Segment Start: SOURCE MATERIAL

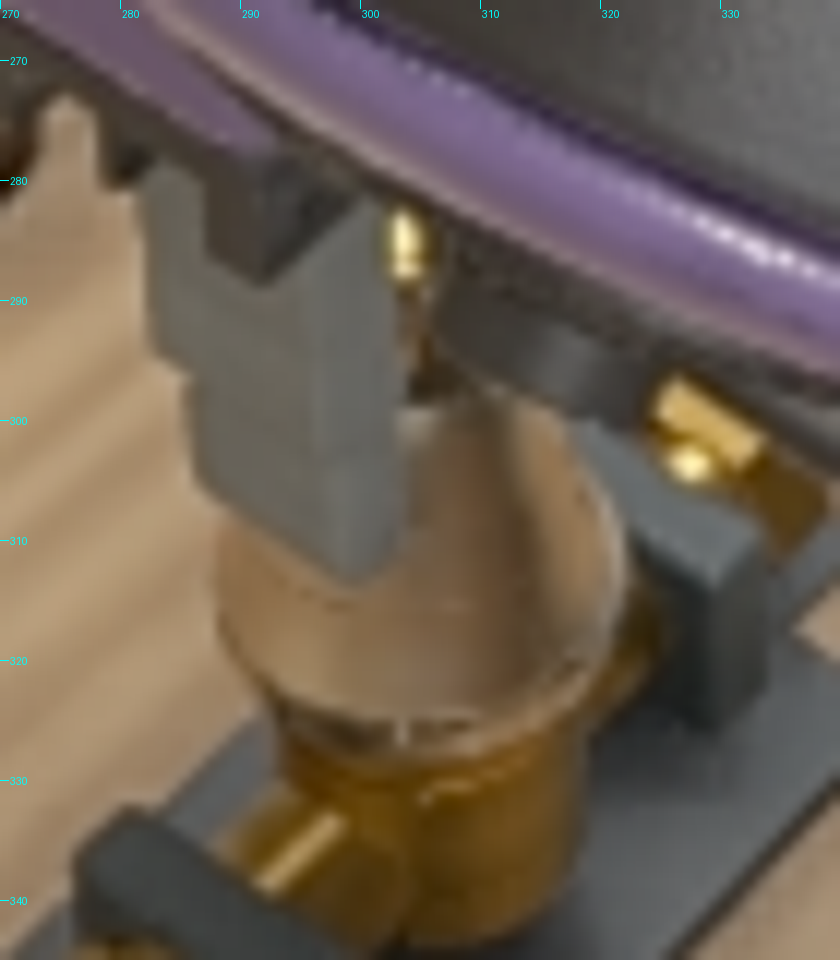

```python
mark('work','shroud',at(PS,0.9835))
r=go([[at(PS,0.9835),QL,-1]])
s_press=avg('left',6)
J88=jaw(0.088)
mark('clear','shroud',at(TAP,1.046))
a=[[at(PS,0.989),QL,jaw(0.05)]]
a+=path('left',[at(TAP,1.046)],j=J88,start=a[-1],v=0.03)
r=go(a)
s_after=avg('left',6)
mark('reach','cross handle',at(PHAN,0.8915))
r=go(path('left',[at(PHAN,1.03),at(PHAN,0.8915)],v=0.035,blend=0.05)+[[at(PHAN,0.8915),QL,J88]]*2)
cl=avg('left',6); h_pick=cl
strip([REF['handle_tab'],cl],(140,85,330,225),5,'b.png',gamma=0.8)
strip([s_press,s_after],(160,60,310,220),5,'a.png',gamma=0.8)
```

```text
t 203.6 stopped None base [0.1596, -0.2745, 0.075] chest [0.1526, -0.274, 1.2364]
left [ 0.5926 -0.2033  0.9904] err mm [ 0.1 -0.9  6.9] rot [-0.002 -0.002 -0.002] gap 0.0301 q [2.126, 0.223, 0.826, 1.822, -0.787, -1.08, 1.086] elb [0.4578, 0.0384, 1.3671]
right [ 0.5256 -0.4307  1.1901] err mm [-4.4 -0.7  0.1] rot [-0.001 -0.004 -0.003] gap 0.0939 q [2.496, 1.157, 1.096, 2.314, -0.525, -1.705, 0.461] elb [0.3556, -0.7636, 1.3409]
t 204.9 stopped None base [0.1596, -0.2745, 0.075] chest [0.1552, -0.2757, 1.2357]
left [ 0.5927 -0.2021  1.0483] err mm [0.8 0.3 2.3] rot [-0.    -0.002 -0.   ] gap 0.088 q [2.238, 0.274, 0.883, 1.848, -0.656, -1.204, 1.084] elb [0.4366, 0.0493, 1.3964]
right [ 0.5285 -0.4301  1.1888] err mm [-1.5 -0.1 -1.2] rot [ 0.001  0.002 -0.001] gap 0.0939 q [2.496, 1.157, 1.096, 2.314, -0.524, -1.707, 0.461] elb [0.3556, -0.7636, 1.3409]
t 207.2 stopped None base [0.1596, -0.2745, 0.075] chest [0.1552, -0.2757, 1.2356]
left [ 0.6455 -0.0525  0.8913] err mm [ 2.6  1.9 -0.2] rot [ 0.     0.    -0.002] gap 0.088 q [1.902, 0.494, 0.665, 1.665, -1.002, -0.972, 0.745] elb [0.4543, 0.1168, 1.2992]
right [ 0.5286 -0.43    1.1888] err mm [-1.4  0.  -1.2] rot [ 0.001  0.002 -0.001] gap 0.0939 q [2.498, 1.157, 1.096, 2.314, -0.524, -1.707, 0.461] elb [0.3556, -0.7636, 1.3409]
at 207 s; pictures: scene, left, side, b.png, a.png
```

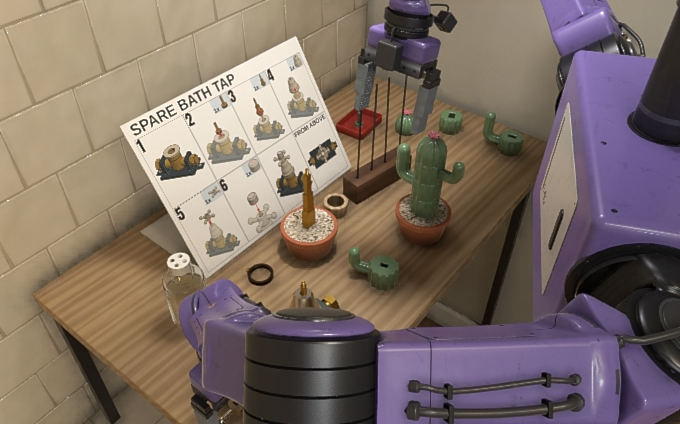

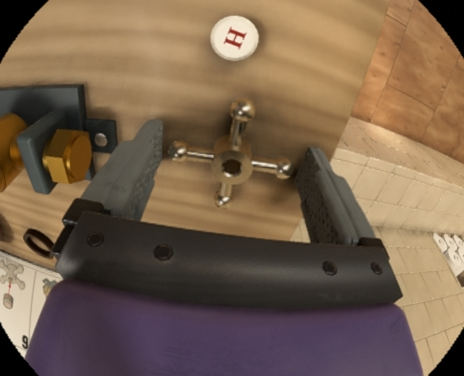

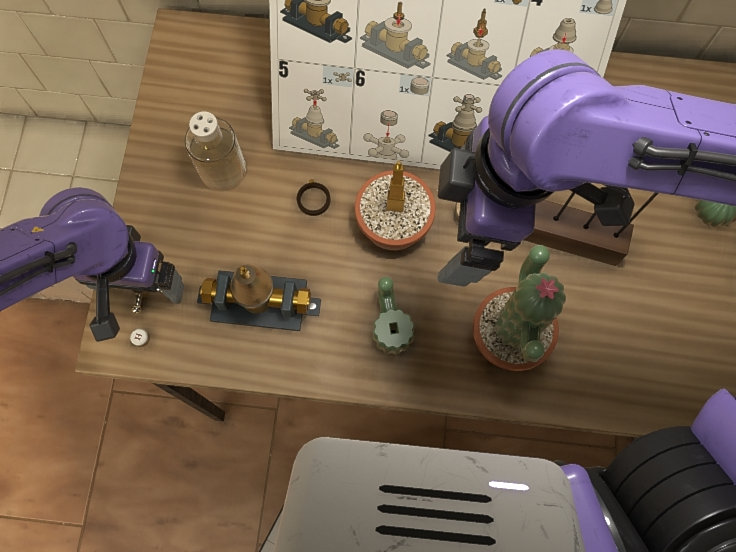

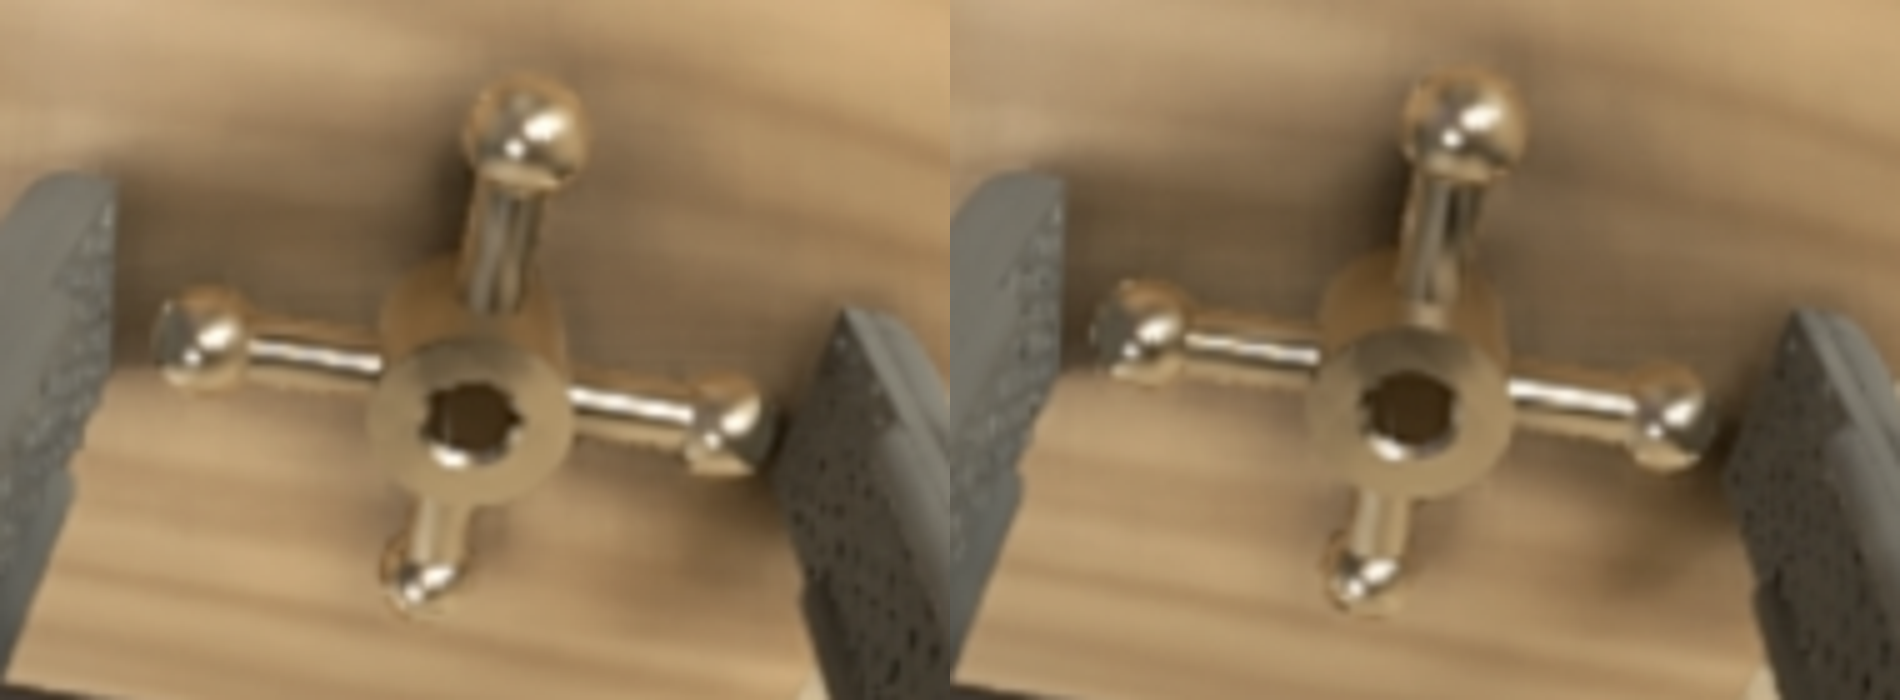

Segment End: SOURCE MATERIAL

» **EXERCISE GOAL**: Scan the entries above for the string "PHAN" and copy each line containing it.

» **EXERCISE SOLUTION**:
mark('reach','cross handle',at(PHAN,0.8915))
r=go(path('left',[at(PHAN,1.03),at(PHAN,0.8915)],v=0.035,blend=0.05)+[[at(PHAN,0.8915),QL,J88]]*2)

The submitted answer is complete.